Syllabus info


Signals and noise. Introduction to measurements, errors and statistical distributions. Mathematical treatment of signals and noise in the time and in the frequency domain. Signal-to-Noise ratio (S/N). Autocorrelation functions, energy and power spectra. Noise sources in electronic circuits and sensors. Main types of noise spectra.

Extracting signals from noise. Linear filters with constant parameters and with time-variant parameters, action on signals and noise and resultant S/N. Pulse-signals and constant-parameter low-pass filters; Gated Integrator (GI); Boxcar Integrator (BI); Sample-and-Hold (S&H) and fast samplers; discrete filtering by sampling and weighted average of samples. Optimum filtering for pulse-amplitude measurements, significance and practical usefulness.
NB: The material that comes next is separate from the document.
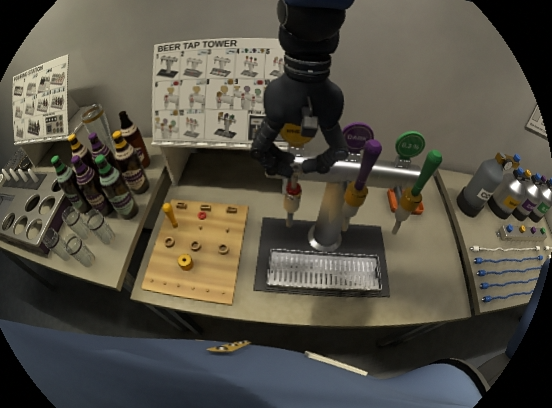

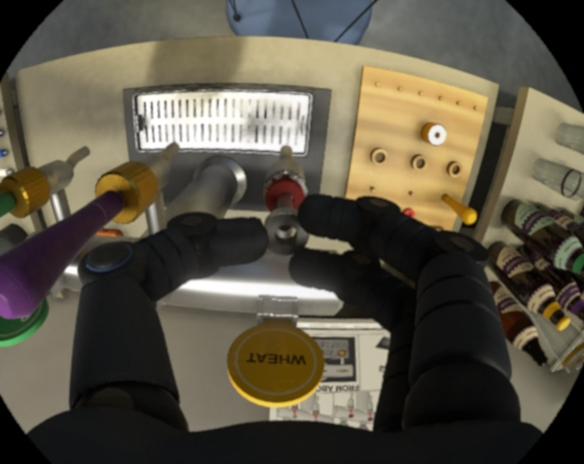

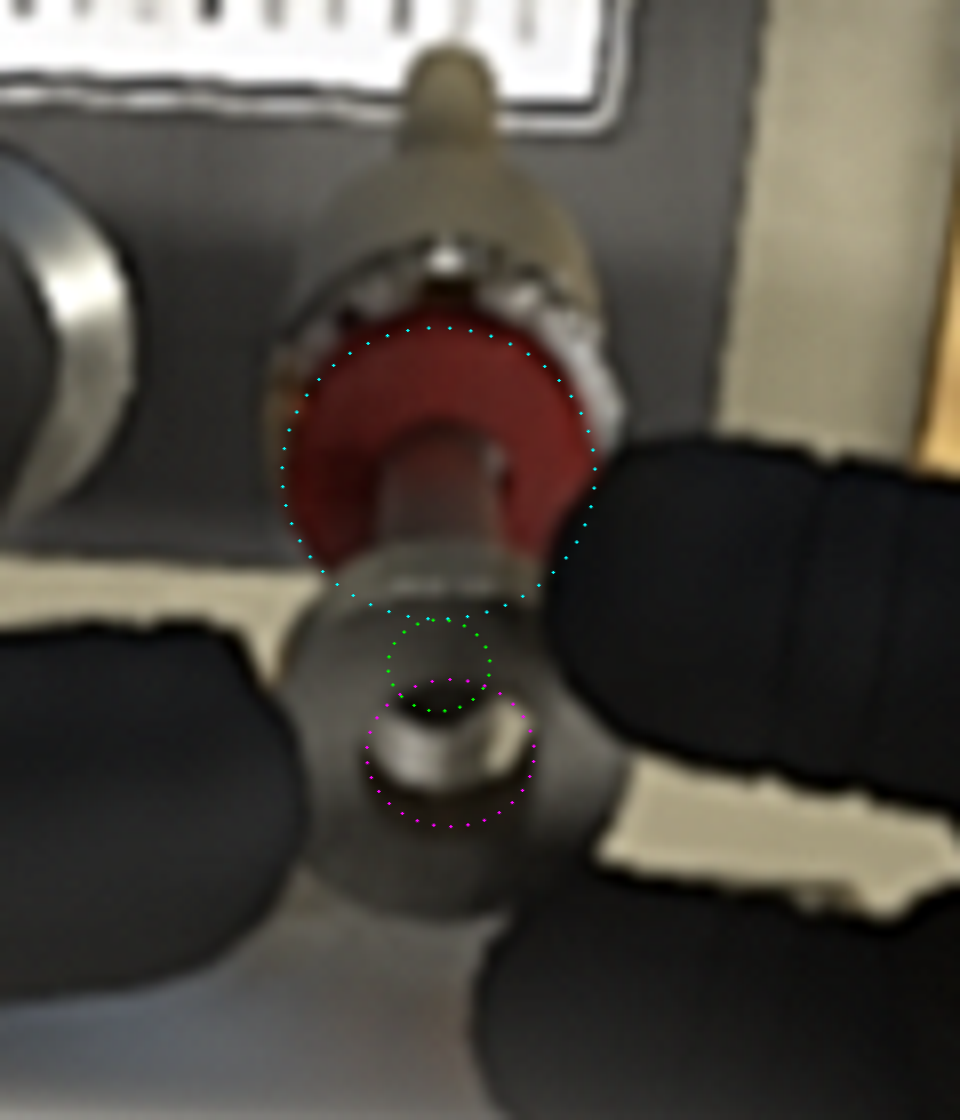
Noise with 1/f spectrum: characteristic features and ensuing problems, filtering approach. Constant-parameter high-pass filters; correlated double sampling (CDS) and further developments; Baseline Restorer (BLR). Periodic signals and constant-parameter resonant filters; modulation of signals and noise; Lock-in Amplifier (LIA), analog and digital implementations of LIAs. 

Sensors. The physical principles of their operationis discussed; the device structure and technology; characteristic features and electrical parameters; output signals and information content; equivalent electric circuit; internal noise. Photodetectors: vacuum tube and semiconductor photodiodes; photoconductors; Photomultiplier tubes (PMT), avalanche photodiodes (APD) and single-photon avalanche diodes (SPAD); analog and digital detection, single-photon counting (SPC) and time-correlated single- photon counting (TCSPC). Temperature Sensors: thermo resistances. Strain and Force Sensors: strain gauges sensors.